Viajar no sul de Portugal antes de 1889

A linha ferroviária entre Lisboa e Faro entrou em actividade a partir de 1889. Até essa data viajar de Lisboa para Faro (e vice-versa) não era fácil nem cómodo. Manuel Teixeira Gomes (1860 - 1941) conta em breves linhas, no livro Gente Singular, a demora e desconforto do viajante vindo do norte em direcção ao sul: 

« [...] pus-me a caminho de Faro.
Duríssima travessia!
A linha férrea mal chegava a Beja, onde se tomava a dolorosa diligência de Mértola que, por seu turno, transbordava os viajantes num vaporzinho  manhoso sobre o qual se descia o Guadiana até à foz, e dali, na pombalina Vila Real de Santo António, outra diligência nos joeirava os já desconjuntados ossos pelo decurso das muitas horas necessárias a alcançar Faro.
Os percevejos de Mértola - e um quadro a missanga, principal ornamento da sua estalagem , representando um cãozinho de água levando na boca um cesto de cerejas, ilustrado  pela seguinte  legenda:

De meu tio o senhor José,
Certamente sou sobrinha,
Eu, Maria, e peço que
Sim me aceite esta avezinha.

-, o calor que dos xistos marginais do Guadiana se reflectia por catódicas labaredas no vaporzinho, convertendo-o em frigideira dos passageiros, e as sufocantes nuvens de ardente poeira da estrada algarvia são as mais claras recordações que me ficaram de tão calamitosa jornada.
Cheguei a Faro de noite [...].»

3 comentários:

CAROLVS II, HISPANIARVM ET INDIARVM REX disse...

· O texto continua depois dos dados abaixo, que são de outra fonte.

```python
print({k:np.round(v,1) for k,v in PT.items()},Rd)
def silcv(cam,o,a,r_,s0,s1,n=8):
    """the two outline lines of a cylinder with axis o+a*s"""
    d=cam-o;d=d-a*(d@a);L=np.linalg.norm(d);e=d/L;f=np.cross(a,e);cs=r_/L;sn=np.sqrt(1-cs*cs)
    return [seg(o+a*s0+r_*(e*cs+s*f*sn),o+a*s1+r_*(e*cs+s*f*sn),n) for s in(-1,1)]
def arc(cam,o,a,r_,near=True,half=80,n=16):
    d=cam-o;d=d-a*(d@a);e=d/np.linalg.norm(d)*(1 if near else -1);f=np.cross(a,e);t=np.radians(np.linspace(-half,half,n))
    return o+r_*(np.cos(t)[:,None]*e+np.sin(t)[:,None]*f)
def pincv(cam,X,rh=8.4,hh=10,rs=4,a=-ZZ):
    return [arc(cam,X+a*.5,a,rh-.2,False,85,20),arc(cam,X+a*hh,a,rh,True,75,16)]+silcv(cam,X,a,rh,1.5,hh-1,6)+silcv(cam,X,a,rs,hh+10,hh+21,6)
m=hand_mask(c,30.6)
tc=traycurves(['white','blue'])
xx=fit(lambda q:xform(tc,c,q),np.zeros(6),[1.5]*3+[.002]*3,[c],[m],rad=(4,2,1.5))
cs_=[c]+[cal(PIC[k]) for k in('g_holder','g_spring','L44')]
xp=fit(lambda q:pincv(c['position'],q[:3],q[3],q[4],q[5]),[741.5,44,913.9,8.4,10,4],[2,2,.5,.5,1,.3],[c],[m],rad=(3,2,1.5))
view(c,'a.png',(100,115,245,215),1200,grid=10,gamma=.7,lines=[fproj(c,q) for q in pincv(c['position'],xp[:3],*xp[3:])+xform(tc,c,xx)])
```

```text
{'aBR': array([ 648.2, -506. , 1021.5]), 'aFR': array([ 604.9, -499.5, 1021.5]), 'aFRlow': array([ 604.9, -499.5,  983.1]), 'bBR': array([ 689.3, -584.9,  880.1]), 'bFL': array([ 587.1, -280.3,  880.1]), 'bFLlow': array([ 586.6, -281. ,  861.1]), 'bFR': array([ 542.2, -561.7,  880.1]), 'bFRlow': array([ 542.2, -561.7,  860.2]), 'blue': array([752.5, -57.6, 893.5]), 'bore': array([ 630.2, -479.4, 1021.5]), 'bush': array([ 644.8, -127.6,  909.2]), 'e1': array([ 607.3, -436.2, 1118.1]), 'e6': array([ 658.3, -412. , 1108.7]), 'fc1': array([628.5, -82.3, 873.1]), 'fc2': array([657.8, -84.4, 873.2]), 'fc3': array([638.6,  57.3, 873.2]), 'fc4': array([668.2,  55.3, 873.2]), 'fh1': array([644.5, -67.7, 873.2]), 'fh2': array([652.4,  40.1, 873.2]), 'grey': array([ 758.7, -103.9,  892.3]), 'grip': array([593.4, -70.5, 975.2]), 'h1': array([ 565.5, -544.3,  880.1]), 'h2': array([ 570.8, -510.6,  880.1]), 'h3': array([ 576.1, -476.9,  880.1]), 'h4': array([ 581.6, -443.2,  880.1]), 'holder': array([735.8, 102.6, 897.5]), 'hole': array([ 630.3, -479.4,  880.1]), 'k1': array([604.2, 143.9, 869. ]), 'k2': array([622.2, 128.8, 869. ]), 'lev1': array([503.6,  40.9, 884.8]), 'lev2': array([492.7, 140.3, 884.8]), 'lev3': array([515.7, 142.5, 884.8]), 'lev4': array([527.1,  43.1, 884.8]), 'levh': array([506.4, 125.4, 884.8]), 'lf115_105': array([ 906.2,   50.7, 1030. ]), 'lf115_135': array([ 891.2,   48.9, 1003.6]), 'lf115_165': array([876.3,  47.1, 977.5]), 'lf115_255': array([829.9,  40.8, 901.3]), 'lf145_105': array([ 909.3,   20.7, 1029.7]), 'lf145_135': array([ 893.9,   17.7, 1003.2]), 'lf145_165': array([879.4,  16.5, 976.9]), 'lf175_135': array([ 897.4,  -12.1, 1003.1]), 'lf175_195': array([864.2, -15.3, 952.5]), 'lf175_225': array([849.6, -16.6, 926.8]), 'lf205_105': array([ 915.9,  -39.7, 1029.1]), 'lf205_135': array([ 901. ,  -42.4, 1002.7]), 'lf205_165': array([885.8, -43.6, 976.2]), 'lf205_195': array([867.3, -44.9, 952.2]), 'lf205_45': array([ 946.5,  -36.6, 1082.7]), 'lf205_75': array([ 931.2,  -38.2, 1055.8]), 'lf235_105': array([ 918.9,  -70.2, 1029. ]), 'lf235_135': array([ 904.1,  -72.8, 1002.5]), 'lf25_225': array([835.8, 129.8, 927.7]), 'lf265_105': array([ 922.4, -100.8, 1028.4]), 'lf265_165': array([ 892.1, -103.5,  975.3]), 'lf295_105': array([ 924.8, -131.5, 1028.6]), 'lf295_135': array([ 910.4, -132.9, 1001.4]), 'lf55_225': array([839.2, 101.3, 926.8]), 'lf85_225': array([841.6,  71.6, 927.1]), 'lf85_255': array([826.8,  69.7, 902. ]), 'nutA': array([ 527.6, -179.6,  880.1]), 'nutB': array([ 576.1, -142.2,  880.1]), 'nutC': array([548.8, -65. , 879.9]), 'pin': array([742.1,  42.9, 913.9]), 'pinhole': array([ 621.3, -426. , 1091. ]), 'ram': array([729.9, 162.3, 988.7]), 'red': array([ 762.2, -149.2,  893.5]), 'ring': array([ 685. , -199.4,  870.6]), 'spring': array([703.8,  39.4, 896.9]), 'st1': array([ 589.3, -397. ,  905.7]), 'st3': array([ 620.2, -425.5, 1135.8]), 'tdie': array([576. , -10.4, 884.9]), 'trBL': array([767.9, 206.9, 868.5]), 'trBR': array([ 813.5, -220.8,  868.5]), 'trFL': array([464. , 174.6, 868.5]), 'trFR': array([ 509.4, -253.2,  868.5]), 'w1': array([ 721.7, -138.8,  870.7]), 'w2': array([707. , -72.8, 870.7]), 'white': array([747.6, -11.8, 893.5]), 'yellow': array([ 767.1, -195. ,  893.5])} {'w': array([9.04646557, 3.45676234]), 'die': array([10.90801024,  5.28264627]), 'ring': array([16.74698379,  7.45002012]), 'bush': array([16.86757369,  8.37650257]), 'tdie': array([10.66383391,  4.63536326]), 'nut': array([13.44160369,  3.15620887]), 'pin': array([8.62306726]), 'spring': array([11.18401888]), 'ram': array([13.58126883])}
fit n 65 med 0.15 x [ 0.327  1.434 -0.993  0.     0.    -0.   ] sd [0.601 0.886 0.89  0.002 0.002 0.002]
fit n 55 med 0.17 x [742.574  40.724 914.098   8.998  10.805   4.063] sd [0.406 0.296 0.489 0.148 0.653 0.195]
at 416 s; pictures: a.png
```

Hola, acabo de iniciar a seguir su blog que me parece realmente interesante. Lo siento por no poder escribir en portugués.

Espero que puedas disfrutar también del mio dedicado al reinado de Carlos II de España y en el que actualmente me encuentro tratando de la Guerra de Restauraçao Portuguesa.

Saludos.

Ivana Matos Pinheiro Tavares disse...

Nossa!! Adorei o novo visual do blog . Tá demais!!!!

Edgar disse...

Caro Rui Prudêncio,

Essas palavras de Manuel Teixeira Gomes fazem-me recordar uma viagem que o pintor Henrique Pousão fez em 1884, entre Olhão e Vila Viçosa. Qualquer um que se aventurasse a fazer semelhante viagem tinha que ir de Olhão a Vila Real de Santo António em diligência, apanhar aí o barco até Mértola, daí partir em diligência para Beja, onde se apanhava o comboio para a Casa Branca, para aí trocar de linha em direcção a Évora, para aí se apear e tomar uma nova diligência que o fizesse chegar, finalmente, a Vila Viçosa!
Com um percurso deste tipo (que levava uns dois dias, salvo erro), não é para admirar que o homem, que já estava enfermo (com tuberculose), morresse poucos dias depois de chegar a Vila Viçosa...

Se tiver interesse pode consultar mais pormenores desta viagem na seguinte obra (não lhe posso adiantar as páginas pois não possuo o livro comigo):

- Francisco Fernandes Lopes (org.), "Cartas de Henrique Pousão (e excertos de outras cartas e escritos que se lhe referem)", Lisboa, Portugália Ed., 1959.